Companies which are incorporated in Guernsey but which are owned by non-residents of Guernsey and do no business with Guernsey resident individuals or corporations can be granted exempt status in Guernsey.
The population of Guernsey is approximately 60,000.
Guernsey enjoys a special relationship with the European Union (EU). This is defined by Protocol 3 to the 1973 Treaty of Accession of the UK to the European Community, which can only be changed by the unanimous resolution of all the member states (including the UK). Although Guernsey is not a member state there are special arrangements under Protocol 3 for the free movement of manufactured and agricultural goods between Guernsey and the EU member states.
INFRASTRUCTURE AND ECONOMY
Financial services—banking, fund management, insurance, etc.—account for about 55% of total income in this tiny Channel Island economy. Tourism, manufacturing, and horticulture, mainly tomatoes and cut flowers, have been declining. Light tax and death duties make Guernsey a popular tax haven. The evolving economic integration of the EU nations is changing the rules of the game under which Guernsey operates.
The official and spoken language is English.
Guernsey Pound (£G).
TYPE OF LAW
Common Law based on English Common Law.
A GUERNSEY EXEMPT COMPANY
Companies which are incorporated in Guernsey but which are owned by non-residents of Guernsey and do no business with Guernsey resident individuals or corporations can be granted exempt status in Guernsey. Such companies have the following characteristics:
Guernsey exempt companies pay no taxes in Guernsey but are subject to a flat rate corporate duty of £600 per annum irrespective of profit.

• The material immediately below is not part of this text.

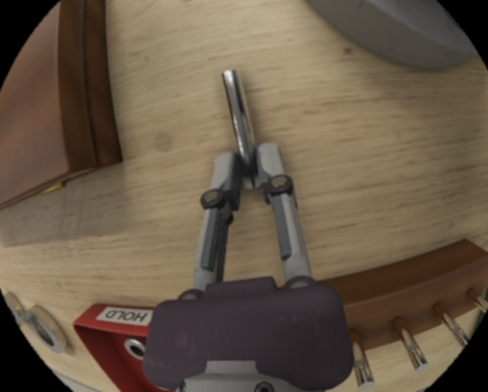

A minimum of two shareholders are required and Corporate shareholders are permitted. Please note that details of the beneficial owner of the company must be communicated to the Guernsey authorities but that information is protected by secrecy provisions. Bearer shares are not permitted. A share register must be maintained at the registered office address of the company and must be available for inspection by any member of the public. Details of shareholders are also maintained on the public file at the Companies Registry but anonymity can be preserved by the use of nominee shareholders.
A minimum of one director is required and Corporate directors are permitted. Details of directors must be kept at the registered office and appear on the public file kept at the Companies Registry but anonymity can be preserved by the use of third party directors. There is no requirement to have resident directors.
An annual return which gives details of the current directors and shareholders and any change in the shareholders since the last return or, in the case of a company filing its first annual return since the date of incorporation, must be filed at the public registry in January of each year and a filing fee of £100 is payable. It should be noted that fines are payable if a company fails to file its annual return on the due date.
Incorporation can be achieved within approximately 14 working days. Ready made companies are not available as the requirement to reveal details of the beneficial owner before incorporation means that it is not possible to incorporate companies except upon the instructions of a client.
RESTRICTIONS ON NAME AND ACTIVITY
Names must end with the word “Limited”. The following words and their associated activities can not be used: Assurance, Bank, Building Society or any other words deemed sensitive or offensive.
There are no specific statutory provisions governing secrecy in relation to companies but English Law, which applies within the jurisdiction, does impose a common law duty on professionals to keep the affairs of their clients confidential.
Clients wishing to incorporate a Guernsey exempt company are now required to give a legalised undertaking that the beneficial owner(s) have never been declared bankrupt, that the company will not be used to evade any UK tax liability, and that no new/additional beneficial owners will be introduced within the first six months after incorporation. These documents must be excecuted in the presence of a notary.